Marriot CEO Arne Sorenson announced that the company would be halting share buybacks and suspending its cash dividend, in addition to suspending Sorenson’s salary for the balance of 2020.The company will also be reducing salaries for the senior executive team by 50% and hiring only “essential positions.”
Bank of America, Goldman Sachs, Bank of New York Mellon, Citigroup, JP Morgan Chase, Morgan Stanley, State Street, and Wells Fargo have stopped all stock buybacks for the 2nd quarter in order to maintain their solvency and liquidity for customers during the outbreak.
United Healthcare is waiving cost sharing for COVID-19 testing as well as cost sharing for COVID-19 testing-related visits, regardless of whether the visit is received in a health care provider’s office, an urgent care center, an emergency department, or through a telehealth visit. This coverage applies to Medicare Advantage, Medicaid, and employer-sponsored plans.
The United Auto Workers (UAW), General Motors Co., Ford Motor Company, and Fiat Chrysler Automobiles are forming a COVID-19/Coronavirus Task Force to implement enhanced protections for manufacturing and warehouse employees at all three companies.
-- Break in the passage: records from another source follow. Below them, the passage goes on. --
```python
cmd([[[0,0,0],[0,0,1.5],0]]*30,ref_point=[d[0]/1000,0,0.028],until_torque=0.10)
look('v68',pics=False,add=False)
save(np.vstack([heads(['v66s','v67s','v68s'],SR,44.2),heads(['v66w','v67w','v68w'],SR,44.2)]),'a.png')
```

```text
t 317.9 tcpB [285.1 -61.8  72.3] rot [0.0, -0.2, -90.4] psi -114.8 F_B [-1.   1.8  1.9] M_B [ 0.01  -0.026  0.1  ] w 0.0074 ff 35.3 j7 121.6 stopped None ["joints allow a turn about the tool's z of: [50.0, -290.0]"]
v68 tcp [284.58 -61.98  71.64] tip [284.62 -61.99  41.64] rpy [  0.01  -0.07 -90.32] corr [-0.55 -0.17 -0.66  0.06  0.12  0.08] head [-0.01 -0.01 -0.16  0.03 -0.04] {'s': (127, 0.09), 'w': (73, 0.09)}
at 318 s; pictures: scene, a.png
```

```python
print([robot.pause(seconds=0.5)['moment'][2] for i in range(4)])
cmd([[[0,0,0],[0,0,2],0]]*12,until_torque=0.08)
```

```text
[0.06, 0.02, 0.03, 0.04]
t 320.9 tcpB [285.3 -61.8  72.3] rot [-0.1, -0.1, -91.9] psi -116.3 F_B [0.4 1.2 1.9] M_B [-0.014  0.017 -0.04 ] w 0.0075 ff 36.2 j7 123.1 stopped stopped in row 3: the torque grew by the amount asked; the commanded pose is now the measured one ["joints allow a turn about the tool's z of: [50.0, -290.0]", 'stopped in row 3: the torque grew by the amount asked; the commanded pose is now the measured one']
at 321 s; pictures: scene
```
Bristol-Myers Squibb has implemented a mandatory work from home policy for its workforce. All employees, contingent workers, and contractors who can do their jobs from home must do so. Direction from local health and government authorities on this matter takes precedent in certain markets. The Bristol Myers Squibb Foundation has contributed more than $5 million in financial support and needed products (i.e., personal protection equipment) to relief efforts in affected areas around the world, including the US, Wuhan city and Hubei province (China), and the Lombardy region (Italy).
Sports & Entertainment
MLB teams pledge $30 million to cover lost wages of ballpark workers affected by season postponement.
Technology, Telecom, and E-commerce
Microsoft will keep paying hourly workers who support their campus.
Google established a COVID-19 fund that enables all temporary staff and vendors globally to take paid sick leave if they have potential symptoms of COVID-19 or can’t come into work because they’re quarantined.
Apple is offering unlimited paid sick leave to any of its retail staff with coronavirus.
Comcast, Charter, Verizon, Google, T-Mobile, and Sprint have signed a pledge to keep Americans internet-connected for the next 60 days, even if people cannot afford to pay.
LinkedIn is offering 16 of its learning courses for free.
Loom, a video recording and sharing service, has made Loom Pro free for teachers and students at K-12 schools, universities, and educational institutions.
Amazon is hiring 100,000 more workers and giving raises to current staff to deal with coronavirus demands. (Note: Amazon is also raising pay for warehouse and delivery workers by $2 per hour in the US.) Further, Amazon said it was establishing a $5 million small business relief fund for businesses in the area of its Seattle headquarters. The company has also offered to deliver COVID-19 testing kits for free in the Seattle area.
UberEATS and DoorDash have waived commission fees for independent restaurant partners, while Postmates has launched a pilot program for small businesses that temporarily waives commission fees for businesses in the San Francisco Bay Area.
Salesforce has created a $1.5 million coronavirus fund for affected citizens in San Francisco.
IBM, in partnership with The White House and the U.S. Department of Energy, has created a consortium to bring together the best supercomputers in the world—over 330 petaflops of capacity and counting—to accelerate the fight against COVID-19.